My experience is that no single tool exists at the moment to cover all of
these things. We will therefore have to identify a big bunch of existing
knowledge and tools, and plug them together in a useful way. We (and all the
implementers on this planet) will need a lot of help here, from many groups
of people who have been working on these tools for years. openEHR is
definitely one of these groups, IEEE, CEN, ISO, HL7 are others.

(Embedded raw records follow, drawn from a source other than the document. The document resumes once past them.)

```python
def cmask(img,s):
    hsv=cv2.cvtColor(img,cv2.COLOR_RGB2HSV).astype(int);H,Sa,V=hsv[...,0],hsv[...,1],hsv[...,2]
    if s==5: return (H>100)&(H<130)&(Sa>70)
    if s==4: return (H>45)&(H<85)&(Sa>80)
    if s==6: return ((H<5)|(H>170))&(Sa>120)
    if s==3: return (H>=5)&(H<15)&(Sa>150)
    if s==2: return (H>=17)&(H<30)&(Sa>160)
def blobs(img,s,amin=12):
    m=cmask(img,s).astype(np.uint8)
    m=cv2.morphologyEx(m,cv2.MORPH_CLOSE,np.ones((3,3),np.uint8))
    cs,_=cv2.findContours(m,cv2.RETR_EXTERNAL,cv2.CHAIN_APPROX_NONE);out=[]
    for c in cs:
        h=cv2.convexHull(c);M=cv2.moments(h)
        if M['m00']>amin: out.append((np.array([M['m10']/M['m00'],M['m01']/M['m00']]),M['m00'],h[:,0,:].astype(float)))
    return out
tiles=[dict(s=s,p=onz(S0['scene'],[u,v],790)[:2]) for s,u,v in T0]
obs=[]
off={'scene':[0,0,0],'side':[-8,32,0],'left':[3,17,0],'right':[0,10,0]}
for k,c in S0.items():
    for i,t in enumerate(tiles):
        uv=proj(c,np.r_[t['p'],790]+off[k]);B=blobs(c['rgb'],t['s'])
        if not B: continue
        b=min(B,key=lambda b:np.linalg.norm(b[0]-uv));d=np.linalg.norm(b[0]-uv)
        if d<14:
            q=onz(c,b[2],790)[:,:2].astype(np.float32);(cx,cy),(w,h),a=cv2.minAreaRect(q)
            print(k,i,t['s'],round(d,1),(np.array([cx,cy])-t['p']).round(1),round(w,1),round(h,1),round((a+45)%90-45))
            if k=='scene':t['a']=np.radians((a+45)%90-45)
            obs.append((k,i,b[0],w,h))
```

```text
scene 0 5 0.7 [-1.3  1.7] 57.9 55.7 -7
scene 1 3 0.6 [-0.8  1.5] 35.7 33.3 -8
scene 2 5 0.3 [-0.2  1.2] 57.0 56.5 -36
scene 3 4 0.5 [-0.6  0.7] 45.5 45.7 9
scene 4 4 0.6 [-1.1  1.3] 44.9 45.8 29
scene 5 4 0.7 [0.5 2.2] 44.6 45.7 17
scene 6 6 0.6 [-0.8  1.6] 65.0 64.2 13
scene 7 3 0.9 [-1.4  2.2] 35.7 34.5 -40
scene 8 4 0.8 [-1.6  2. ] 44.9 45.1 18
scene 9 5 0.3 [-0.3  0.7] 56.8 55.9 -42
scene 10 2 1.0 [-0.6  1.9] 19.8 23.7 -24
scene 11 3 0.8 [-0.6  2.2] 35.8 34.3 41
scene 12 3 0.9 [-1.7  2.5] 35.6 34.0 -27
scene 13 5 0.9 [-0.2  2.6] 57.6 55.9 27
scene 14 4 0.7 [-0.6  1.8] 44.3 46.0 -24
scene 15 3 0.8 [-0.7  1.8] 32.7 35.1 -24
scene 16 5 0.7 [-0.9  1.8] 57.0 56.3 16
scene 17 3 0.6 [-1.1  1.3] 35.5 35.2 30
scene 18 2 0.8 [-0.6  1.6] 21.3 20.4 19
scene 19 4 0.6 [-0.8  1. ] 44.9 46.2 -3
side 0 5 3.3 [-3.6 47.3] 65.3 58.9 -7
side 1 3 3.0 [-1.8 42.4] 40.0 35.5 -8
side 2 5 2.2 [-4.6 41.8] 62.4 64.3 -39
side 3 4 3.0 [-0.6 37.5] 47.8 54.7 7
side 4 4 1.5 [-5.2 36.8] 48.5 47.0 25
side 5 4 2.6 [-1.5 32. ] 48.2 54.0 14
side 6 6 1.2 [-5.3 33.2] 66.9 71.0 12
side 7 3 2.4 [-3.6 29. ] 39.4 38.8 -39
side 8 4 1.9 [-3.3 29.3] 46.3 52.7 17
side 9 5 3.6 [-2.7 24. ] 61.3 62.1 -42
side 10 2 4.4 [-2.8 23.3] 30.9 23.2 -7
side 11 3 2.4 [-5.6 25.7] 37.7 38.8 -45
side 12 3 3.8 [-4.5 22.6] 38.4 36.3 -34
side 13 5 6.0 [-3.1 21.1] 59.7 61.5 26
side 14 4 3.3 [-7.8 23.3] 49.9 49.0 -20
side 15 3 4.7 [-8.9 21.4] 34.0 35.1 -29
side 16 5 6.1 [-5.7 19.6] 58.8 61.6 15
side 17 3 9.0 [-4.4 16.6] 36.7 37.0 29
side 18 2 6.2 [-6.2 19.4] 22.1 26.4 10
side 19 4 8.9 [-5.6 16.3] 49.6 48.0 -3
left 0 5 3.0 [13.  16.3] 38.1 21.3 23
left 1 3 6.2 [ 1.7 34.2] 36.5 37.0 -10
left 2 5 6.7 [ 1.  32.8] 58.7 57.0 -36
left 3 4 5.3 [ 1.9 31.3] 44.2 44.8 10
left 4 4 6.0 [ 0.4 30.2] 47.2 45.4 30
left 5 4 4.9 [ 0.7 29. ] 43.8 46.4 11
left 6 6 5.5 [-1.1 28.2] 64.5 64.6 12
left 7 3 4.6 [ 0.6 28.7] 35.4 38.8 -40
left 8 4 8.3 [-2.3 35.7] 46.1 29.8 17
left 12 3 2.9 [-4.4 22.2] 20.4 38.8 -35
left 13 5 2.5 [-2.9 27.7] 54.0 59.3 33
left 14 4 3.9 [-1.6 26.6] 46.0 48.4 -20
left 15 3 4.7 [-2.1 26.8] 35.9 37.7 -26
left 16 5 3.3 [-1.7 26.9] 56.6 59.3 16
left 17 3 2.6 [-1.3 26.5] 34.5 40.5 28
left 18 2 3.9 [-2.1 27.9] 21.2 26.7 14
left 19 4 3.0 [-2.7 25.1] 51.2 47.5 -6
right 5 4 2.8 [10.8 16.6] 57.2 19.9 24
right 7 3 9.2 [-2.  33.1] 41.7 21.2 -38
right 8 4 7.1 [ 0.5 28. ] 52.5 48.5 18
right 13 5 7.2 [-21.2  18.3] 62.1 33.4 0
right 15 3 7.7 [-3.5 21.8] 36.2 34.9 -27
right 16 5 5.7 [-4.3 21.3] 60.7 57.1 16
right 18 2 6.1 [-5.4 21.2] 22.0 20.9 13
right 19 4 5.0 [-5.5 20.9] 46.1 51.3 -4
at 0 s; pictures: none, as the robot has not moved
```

So, anybody who is willing to join in this, or already is on the way, is
very welcome. Should somebody be there already, we are happy to learn from
them, and tell everybody else. We will also do search activities to find
you. Its tooltime.

Sorry for being so long, I hope that this does not blast the bytes limit,
greetings from Vienna, and hope to see you soon, maybe in Istanbul,
Stefan Sauermann

Stefan Sauermann wrote:

Hello, especially to Tom and Segun,
Segun, thanks for your interest, if you are willing to join work on
connecting medical devices to health record systems using available
standards, then please contact me. We are looking for companies and groups
of users, and want to implement real clinical usecases over the next four
years. Everybody else who is interested in that, too.

Tom, if you say that archetypes are available in XML, then I guess you refer
to the archetype itself. It is good to know that this is available in XML as
well, and not only in ADL.
  
Archetypes have been available in XML for nearly 2 years I think by now.

What about instances? I know that transportation of instances in real life
has been demonstrated, but not by many, and the world still needs to be
tought that this really happens. The world being implementers in a wide
range of companies that are designing products, EHRs, medical devices, lab
machines, etc.
  
If you want to see some example XML, just go to
http://demo.oceanehr.com/EhrView14/ and login as guest/guest; then
choose a patient surname (US census data, so slightly anglo-centric
names); when you are on a patient, you can see in the lower right hand
corner a link to show the XML for the content. This is direct
template+archetype based content, straight from the EHR server. It is
what is wrapped up inside an EHR Extract.

These implementers are very much focusing on transport formats. We veteran
standards heroes know that the transport formats of instances need to be
automatically derived from archetypes, and both XML and ASN.1 (and many
others) need to be available, and are available if you whom to ask exactly
how. I did ask Bernd Blobel, and he told me that I had to do a doctoral
thesis at his lab to exactly learn how. I myself am willing to go that far
in our research project (Bernd, sorry but I may eventually have to skip the
thesis part, but this will definitely be a heavy learning experience).
  
no need for a PhD to learn that; it is all implemented today. Well, I
don't know about ASN.1 - not sure if anyone needs archetypes in that
form, but if so, I presume the transform could be created.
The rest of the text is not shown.